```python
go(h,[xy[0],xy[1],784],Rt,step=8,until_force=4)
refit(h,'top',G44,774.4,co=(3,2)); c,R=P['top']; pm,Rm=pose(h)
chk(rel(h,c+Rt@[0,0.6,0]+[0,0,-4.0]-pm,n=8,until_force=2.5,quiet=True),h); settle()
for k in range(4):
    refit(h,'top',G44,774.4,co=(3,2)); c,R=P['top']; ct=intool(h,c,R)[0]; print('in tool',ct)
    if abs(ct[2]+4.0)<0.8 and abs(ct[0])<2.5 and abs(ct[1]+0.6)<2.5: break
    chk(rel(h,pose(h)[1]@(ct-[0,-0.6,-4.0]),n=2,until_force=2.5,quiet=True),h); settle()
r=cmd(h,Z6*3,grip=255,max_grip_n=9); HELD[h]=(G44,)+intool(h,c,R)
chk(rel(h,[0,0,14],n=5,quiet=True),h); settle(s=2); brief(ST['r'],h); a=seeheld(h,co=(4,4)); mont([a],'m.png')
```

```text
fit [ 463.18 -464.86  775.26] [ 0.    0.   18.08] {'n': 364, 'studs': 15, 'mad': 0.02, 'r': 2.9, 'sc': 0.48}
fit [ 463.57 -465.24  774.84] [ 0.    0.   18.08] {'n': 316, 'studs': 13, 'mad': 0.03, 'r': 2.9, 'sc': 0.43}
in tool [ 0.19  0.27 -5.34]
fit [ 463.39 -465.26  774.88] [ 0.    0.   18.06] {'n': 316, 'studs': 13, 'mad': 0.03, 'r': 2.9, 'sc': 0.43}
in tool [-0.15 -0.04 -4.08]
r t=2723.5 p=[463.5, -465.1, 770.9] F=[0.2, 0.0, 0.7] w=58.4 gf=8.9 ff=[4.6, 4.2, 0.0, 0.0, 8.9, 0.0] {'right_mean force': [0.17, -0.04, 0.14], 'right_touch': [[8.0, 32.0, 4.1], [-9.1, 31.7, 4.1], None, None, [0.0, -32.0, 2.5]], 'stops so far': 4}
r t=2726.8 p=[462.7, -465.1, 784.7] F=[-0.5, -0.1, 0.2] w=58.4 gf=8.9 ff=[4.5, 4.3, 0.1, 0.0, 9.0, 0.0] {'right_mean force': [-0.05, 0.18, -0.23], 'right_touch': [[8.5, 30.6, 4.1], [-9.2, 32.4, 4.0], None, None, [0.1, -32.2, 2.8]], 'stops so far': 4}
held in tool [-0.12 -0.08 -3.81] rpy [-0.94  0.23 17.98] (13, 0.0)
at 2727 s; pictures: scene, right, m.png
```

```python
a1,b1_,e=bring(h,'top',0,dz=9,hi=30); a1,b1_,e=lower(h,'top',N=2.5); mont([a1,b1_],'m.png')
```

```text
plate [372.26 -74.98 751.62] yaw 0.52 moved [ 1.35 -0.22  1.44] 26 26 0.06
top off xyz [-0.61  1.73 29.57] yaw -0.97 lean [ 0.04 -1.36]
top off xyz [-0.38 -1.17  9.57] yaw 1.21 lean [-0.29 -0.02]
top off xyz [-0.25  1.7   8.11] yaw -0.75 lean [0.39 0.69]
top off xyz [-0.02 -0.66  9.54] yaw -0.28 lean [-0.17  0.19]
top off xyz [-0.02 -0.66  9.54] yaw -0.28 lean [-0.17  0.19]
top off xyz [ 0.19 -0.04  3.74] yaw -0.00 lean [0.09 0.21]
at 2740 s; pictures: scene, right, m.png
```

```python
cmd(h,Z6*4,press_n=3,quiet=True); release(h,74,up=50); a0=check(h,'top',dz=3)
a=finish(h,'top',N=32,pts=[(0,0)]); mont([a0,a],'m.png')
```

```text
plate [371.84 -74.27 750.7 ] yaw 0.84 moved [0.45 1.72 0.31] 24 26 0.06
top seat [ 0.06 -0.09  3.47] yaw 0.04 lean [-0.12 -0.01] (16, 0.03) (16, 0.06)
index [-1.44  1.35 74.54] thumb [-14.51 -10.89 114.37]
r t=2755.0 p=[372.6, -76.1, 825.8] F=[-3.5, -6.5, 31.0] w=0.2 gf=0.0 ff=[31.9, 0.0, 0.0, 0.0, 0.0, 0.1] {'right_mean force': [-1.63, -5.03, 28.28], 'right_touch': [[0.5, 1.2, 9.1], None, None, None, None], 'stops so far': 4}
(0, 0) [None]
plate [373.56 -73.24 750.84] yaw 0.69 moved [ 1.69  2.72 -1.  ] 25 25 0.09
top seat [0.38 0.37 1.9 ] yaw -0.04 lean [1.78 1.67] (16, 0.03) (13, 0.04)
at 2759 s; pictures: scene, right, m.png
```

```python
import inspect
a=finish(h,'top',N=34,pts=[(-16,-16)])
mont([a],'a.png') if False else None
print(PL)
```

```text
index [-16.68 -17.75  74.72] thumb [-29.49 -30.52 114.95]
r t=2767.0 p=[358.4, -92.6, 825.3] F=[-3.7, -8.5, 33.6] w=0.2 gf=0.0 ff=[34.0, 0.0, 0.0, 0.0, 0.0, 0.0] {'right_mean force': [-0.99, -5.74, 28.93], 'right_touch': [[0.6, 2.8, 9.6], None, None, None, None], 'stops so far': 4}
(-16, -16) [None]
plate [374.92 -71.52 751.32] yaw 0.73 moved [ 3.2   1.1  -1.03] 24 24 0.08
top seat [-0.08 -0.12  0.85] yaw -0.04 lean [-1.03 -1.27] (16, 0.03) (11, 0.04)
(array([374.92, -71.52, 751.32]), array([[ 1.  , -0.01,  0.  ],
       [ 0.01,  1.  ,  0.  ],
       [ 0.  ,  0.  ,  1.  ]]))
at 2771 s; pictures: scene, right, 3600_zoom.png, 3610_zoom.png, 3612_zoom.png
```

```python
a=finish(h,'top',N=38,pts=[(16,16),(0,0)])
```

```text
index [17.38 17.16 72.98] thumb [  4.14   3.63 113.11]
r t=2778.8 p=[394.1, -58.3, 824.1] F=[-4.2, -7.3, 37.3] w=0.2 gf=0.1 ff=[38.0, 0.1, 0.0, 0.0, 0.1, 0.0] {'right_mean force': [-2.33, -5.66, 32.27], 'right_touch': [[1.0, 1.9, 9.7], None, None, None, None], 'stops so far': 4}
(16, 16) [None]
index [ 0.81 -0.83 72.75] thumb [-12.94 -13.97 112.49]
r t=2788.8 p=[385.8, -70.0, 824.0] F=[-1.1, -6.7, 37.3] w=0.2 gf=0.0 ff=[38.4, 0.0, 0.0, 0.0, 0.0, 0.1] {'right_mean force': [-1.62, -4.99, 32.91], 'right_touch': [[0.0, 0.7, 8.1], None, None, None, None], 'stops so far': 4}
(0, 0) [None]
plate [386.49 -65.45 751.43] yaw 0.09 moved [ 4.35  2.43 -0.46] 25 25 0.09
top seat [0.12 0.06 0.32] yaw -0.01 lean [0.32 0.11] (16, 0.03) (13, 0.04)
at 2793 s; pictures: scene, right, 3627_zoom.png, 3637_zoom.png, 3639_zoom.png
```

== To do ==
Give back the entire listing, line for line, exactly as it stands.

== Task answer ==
```python
go(h,[xy[0],xy[1],784],Rt,step=8,until_force=4)
refit(h,'top',G44,774.4,co=(3,2)); c,R=P['top']; pm,Rm=pose(h)
chk(rel(h,c+Rt@[0,0.6,0]+[0,0,-4.0]-pm,n=8,until_force=2.5,quiet=True),h); settle()
for k in range(4):
    refit(h,'top',G44,774.4,co=(3,2)); c,R=P['top']; ct=intool(h,c,R)[0]; print('in tool',ct)
    if abs(ct[2]+4.0)<0.8 and abs(ct[0])<2.5 and abs(ct[1]+0.6)<2.5: break
    chk(rel(h,pose(h)[1]@(ct-[0,-0.6,-4.0]),n=2,until_force=2.5,quiet=True),h); settle()
r=cmd(h,Z6*3,grip=255,max_grip_n=9); HELD[h]=(G44,)+intool(h,c,R)
chk(rel(h,[0,0,14],n=5,quiet=True),h); settle(s=2); brief(ST['r'],h); a=seeheld(h,co=(4,4)); mont([a],'m.png')
```

```text
fit [ 463.18 -464.86  775.26] [ 0.    0.   18.08] {'n': 364, 'studs': 15, 'mad': 0.02, 'r': 2.9, 'sc': 0.48}
fit [ 463.57 -465.24  774.84] [ 0.    0.   18.08] {'n': 316, 'studs': 13, 'mad': 0.03, 'r': 2.9, 'sc': 0.43}
in tool [ 0.19  0.27 -5.34]
fit [ 463.39 -465.26  774.88] [ 0.    0.   18.06] {'n': 316, 'studs': 13, 'mad': 0.03, 'r': 2.9, 'sc': 0.43}
in tool [-0.15 -0.04 -4.08]
r t=2723.5 p=[463.5, -465.1, 770.9] F=[0.2, 0.0, 0.7] w=58.4 gf=8.9 ff=[4.6, 4.2, 0.0, 0.0, 8.9, 0.0] {'right_mean force': [0.17, -0.04, 0.14], 'right_touch': [[8.0, 32.0, 4.1], [-9.1, 31.7, 4.1], None, None, [0.0, -32.0, 2.5]], 'stops so far': 4}
r t=2726.8 p=[462.7, -465.1, 784.7] F=[-0.5, -0.1, 0.2] w=58.4 gf=8.9 ff=[4.5, 4.3, 0.1, 0.0, 9.0, 0.0] {'right_mean force': [-0.05, 0.18, -0.23], 'right_touch': [[8.5, 30.6, 4.1], [-9.2, 32.4, 4.0], None, None, [0.1, -32.2, 2.8]], 'stops so far': 4}
held in tool [-0.12 -0.08 -3.81] rpy [-0.94  0.23 17.98] (13, 0.0)
at 2727 s; pictures: scene, right, m.png
```

```python
a1,b1_,e=bring(h,'top',0,dz=9,hi=30); a1,b1_,e=lower(h,'top',N=2.5); mont([a1,b1_],'m.png')
```

```text
plate [372.26 -74.98 751.62] yaw 0.52 moved [ 1.35 -0.22  1.44] 26 26 0.06
top off xyz [-0.61  1.73 29.57] yaw -0.97 lean [ 0.04 -1.36]
top off xyz [-0.38 -1.17  9.57] yaw 1.21 lean [-0.29 -0.02]
top off xyz [-0.25  1.7   8.11] yaw -0.75 lean [0.39 0.69]
top off xyz [-0.02 -0.66  9.54] yaw -0.28 lean [-0.17  0.19]
top off xyz [-0.02 -0.66  9.54] yaw -0.28 lean [-0.17  0.19]
top off xyz [ 0.19 -0.04  3.74] yaw -0.00 lean [0.09 0.21]
at 2740 s; pictures: scene, right, m.png
```

```python
cmd(h,Z6*4,press_n=3,quiet=True); release(h,74,up=50); a0=check(h,'top',dz=3)
a=finish(h,'top',N=32,pts=[(0,0)]); mont([a0,a],'m.png')
```

```text
plate [371.84 -74.27 750.7 ] yaw 0.84 moved [0.45 1.72 0.31] 24 26 0.06
top seat [ 0.06 -0.09  3.47] yaw 0.04 lean [-0.12 -0.01] (16, 0.03) (16, 0.06)
index [-1.44  1.35 74.54] thumb [-14.51 -10.89 114.37]
r t=2755.0 p=[372.6, -76.1, 825.8] F=[-3.5, -6.5, 31.0] w=0.2 gf=0.0 ff=[31.9, 0.0, 0.0, 0.0, 0.0, 0.1] {'right_mean force': [-1.63, -5.03, 28.28], 'right_touch': [[0.5, 1.2, 9.1], None, None, None, None], 'stops so far': 4}
(0, 0) [None]
plate [373.56 -73.24 750.84] yaw 0.69 moved [ 1.69  2.72 -1.  ] 25 25 0.09
top seat [0.38 0.37 1.9 ] yaw -0.04 lean [1.78 1.67] (16, 0.03) (13, 0.04)
at 2759 s; pictures: scene, right, m.png
```

```python
import inspect
a=finish(h,'top',N=34,pts=[(-16,-16)])
mont([a],'a.png') if False else None
print(PL)
```

```text
index [-16.68 -17.75  74.72] thumb [-29.49 -30.52 114.95]
r t=2767.0 p=[358.4, -92.6, 825.3] F=[-3.7, -8.5, 33.6] w=0.2 gf=0.0 ff=[34.0, 0.0, 0.0, 0.0, 0.0, 0.0] {'right_mean force': [-0.99, -5.74, 28.93], 'right_touch': [[0.6, 2.8, 9.6], None, None, None, None], 'stops so far': 4}
(-16, -16) [None]
plate [374.92 -71.52 751.32] yaw 0.73 moved [ 3.2   1.1  -1.03] 24 24 0.08
top seat [-0.08 -0.12  0.85] yaw -0.04 lean [-1.03 -1.27] (16, 0.03) (11, 0.04)
(array([374.92, -71.52, 751.32]), array([[ 1.  , -0.01,  0.  ],
       [ 0.01,  1.  ,  0.  ],
       [ 0.  ,  0.  ,  1.  ]]))
at 2771 s; pictures: scene, right, 3600_zoom.png, 3610_zoom.png, 3612_zoom.png
```

```python
a=finish(h,'top',N=38,pts=[(16,16),(0,0)])
```

```text
index [17.38 17.16 72.98] thumb [  4.14   3.63 113.11]
r t=2778.8 p=[394.1, -58.3, 824.1] F=[-4.2, -7.3, 37.3] w=0.2 gf=0.1 ff=[38.0, 0.1, 0.0, 0.0, 0.1, 0.0] {'right_mean force': [-2.33, -5.66, 32.27], 'right_touch': [[1.0, 1.9, 9.7], None, None, None, None], 'stops so far': 4}
(16, 16) [None]
index [ 0.81 -0.83 72.75] thumb [-12.94 -13.97 112.49]
r t=2788.8 p=[385.8, -70.0, 824.0] F=[-1.1, -6.7, 37.3] w=0.2 gf=0.0 ff=[38.4, 0.0, 0.0, 0.0, 0.0, 0.1] {'right_mean force': [-1.62, -4.99, 32.91], 'right_touch': [[0.0, 0.7, 8.1], None, None, None, None], 'stops so far': 4}
(0, 0) [None]
plate [386.49 -65.45 751.43] yaw 0.09 moved [ 4.35  2.43 -0.46] 25 25 0.09
top seat [0.12 0.06 0.32] yaw -0.01 lean [0.32 0.11] (16, 0.03) (13, 0.04)
at 2793 s; pictures: scene, right, 3627_zoom.png, 3637_zoom.png, 3639_zoom.png
```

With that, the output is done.